Миссис Дэллоуэй, выйдя на лондонскую улицу, услышав ее многоголосый шум, мерный ритм, скрытый в ее оживлении внутренний покой, с особой радостью почувствовала, что это прежний Лондон, «а войны больше нет»: она стерта, смыта волнами восстановившейся прежнеанглийской жизни. Питер Уолш, прибыв из Индии, нашел Лондон невозмутимо таким же, каким он знал его когда-то: будто человек возвратился на старую квартиру и с ощущением наступившего отдыха не глядя сует ноги в домашние туфли.
Однако Вулф достаточно хорошая писательница, чтобы не внести поправку в утопию невозмутимого английского прагматизма, в идиллию остановившегося времени.
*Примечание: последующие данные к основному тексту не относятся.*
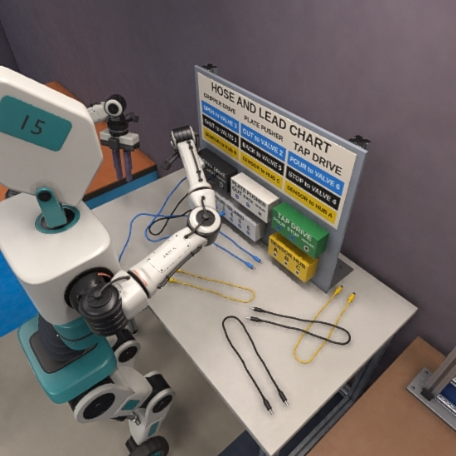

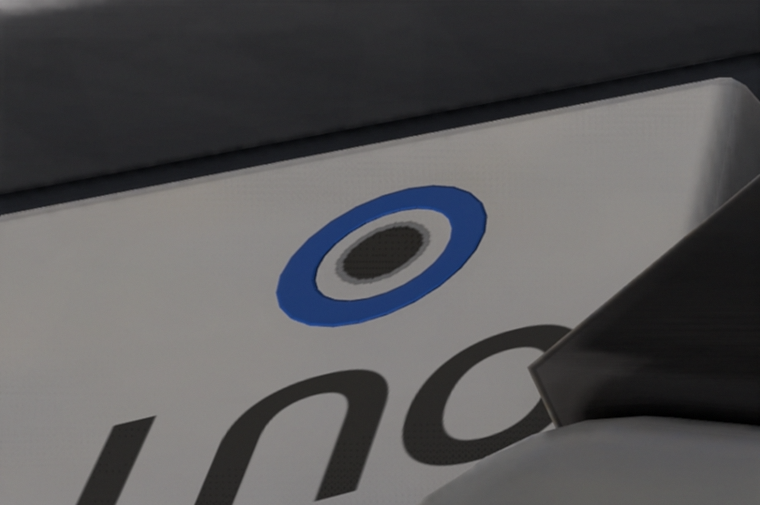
Война оставила в памяти нации такую зарубку, о которой умолчать невозможно. Война ввела резкую черную линию в благополучно светлый спектр лондонской жизни.
В роман вошел трагический эпизод. Столь же внезапно, как другие персонажи, явился в романе молодой человек, Септимус Смит, в чьей гуманной, поэтической душе ужас войны отразился благородным неврозом, ведущим к мучениям и смерти. Его потрясенная психика изображена очень точно, с той поэзией, которая не боится встречи с роковыми вопросами жизни. Лечащие его врачи представлены в духе жестокой сатиры, идущей из реалистического английского романа XIX века. Бездушные, самодовольные, они совершенно не способны понять страдания Септимуса Смита, и их лечение — особая форма насилия и подавления. Сцена, когда Смит в ужасе от приближения врача выбрасывается из окна, написана рукою мастера. Весь эпизод демонстрирует сокровенные, так и не реализованные возможности автора. Но эпизод должен быть введен в общий строй романа, чтобы не нарушилась его идея, его основная тональность. Оттого он ставится в скобки, изолируется от общего течения романа, выносится на его обочину. Эпизод — как бы плата, которую благополучие платит страданию, — оно, как хвост кометы, тянется от войны.
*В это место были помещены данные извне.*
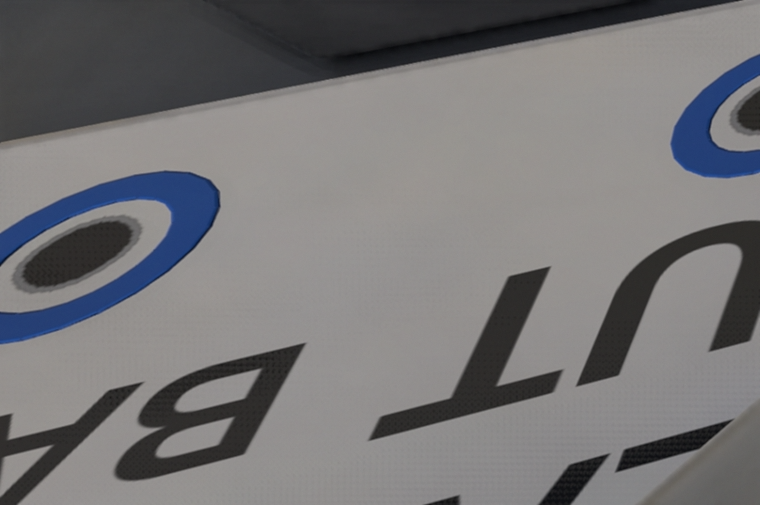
Подоснова романа — стремление художника сохранять английскую действительность такой, какой она была и есть. Даже перемены к лучшему угрожают ее постоянству — пусть уж лучше все остается без перемен. Роман Вирджинии Вулф — воплощение духа консерватизма, который живет в каждой клетке художественно запечатленного бытия. Дело не просто в поверхностности авторского подхода к жизни — за ним стоит консервативный идеал, стремление совместить иллюзию и реальность. Ныне, когда английский консерватизм стал жестче, злее, агрессивнее, опаснее, появление романа, подобного «Миссис Дэллоуэй», как сколько-нибудь художественного произведения стало невозможным. Герой Лермонтова готов отдать две жизни «за одну, но только полную тревог», а миссис Дэллоуэй без особого труда отдает такую чрезвычайную ценность, как любовь, за жизнь бестревожную, красиво благополучную. Автор не порицает, не одобряет свою героиню, он говорит: это так. И при этом любуется законченностью и обаятельной цельностью ее характера.
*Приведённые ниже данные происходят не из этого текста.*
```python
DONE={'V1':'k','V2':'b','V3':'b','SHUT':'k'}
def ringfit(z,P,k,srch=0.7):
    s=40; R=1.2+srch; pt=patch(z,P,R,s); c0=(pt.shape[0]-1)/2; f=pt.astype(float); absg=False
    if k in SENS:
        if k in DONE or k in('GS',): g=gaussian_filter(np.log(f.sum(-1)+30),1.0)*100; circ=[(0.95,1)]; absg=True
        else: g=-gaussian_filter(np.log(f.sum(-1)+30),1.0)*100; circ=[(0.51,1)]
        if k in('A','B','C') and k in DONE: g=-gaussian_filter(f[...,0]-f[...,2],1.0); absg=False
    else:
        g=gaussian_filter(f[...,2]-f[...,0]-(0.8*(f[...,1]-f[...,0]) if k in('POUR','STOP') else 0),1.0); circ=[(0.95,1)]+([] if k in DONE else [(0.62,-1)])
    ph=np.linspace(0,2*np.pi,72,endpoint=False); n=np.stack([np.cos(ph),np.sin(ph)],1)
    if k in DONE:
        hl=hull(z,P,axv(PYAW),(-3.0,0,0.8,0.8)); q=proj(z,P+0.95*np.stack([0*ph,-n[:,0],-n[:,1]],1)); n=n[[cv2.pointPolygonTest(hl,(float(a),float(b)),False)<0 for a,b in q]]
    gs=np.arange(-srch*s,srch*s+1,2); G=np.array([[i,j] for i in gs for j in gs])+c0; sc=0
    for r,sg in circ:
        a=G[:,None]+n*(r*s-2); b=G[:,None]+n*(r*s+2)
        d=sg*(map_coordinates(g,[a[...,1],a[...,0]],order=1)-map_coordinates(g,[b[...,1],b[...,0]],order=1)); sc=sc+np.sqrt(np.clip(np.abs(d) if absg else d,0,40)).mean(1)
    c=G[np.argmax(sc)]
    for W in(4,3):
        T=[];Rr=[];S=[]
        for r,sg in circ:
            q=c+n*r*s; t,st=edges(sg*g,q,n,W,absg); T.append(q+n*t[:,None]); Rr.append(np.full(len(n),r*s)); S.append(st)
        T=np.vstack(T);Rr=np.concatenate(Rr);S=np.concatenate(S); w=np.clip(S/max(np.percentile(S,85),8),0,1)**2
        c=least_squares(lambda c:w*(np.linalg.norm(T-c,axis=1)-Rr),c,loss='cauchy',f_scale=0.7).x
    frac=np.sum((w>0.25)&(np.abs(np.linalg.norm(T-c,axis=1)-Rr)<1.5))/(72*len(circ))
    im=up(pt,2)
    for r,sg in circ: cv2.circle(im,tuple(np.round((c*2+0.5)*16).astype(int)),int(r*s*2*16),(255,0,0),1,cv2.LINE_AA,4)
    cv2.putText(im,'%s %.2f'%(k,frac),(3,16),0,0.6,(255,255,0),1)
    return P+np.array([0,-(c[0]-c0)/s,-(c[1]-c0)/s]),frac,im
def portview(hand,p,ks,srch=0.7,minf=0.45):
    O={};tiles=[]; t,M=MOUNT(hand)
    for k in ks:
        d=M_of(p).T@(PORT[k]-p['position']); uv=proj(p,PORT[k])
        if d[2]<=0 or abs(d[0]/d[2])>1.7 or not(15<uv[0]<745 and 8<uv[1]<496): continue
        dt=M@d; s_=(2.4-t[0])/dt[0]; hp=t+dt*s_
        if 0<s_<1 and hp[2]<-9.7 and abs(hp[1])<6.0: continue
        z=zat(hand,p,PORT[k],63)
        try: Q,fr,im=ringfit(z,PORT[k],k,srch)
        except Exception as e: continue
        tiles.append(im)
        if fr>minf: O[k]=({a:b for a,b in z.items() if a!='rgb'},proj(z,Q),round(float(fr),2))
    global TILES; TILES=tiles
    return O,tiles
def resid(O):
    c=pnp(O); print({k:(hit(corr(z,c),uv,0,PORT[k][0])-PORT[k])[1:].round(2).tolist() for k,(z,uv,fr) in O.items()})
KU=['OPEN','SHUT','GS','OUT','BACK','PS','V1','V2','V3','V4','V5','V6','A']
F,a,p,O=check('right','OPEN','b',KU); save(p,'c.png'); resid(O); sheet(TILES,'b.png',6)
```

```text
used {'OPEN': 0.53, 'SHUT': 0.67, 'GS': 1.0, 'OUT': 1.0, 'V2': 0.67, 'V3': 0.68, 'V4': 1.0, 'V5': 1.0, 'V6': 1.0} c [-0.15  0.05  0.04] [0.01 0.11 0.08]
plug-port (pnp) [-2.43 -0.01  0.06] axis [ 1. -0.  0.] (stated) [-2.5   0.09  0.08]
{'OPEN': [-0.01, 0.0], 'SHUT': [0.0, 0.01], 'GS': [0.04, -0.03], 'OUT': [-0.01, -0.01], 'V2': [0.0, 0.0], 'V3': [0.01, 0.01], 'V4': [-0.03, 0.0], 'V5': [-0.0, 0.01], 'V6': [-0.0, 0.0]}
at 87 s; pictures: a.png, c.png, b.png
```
Автор не критикует свою героиню, но ей вряд ли удастся избежать точной критики со стороны читателя. Обладая внешними и поверхностными признаками очаровательной женщины, она лишена женственности по существу; острый ум героини сух и рассудочен; она катастрофически бедна в сфере эмоций — единственная жгучая эмоция миссис Дэллоуэй, находимая в книге, — ненависть. Классовые предрассудки заменяют ей чувства...
Низменный персонаж в низменном мире в пору гигантских потрясений. Во всем этом сказалась узость исторического и социального кругозора самого художника — Вирджинии Вулф...
Чтобы шире и вернее увидеть роман Вирджинии Вулф, мы должны определить его связь с явлением искусства и культуры, которые Бунин назвал «повышенной восприимчивостью». Речь идет об исторически развившихся переменах в структуре человеческой личности, переменах, затронувших всю сферу чувственных реакций человека, принесших новое богатство в их содержание. Тот же Бунин сказал об «изумительной изобразительности, словесной чувственности, которой так славна русская литература». Чувственная связь человека с миром образует отныне особый пласт человеческой психики, пронизанный самыми общими эмоциями и мыслями. И слова Бунина относятся прежде всего к Толстому, который художественно поставил мир чувственного на новое место — и ясно сознавал это.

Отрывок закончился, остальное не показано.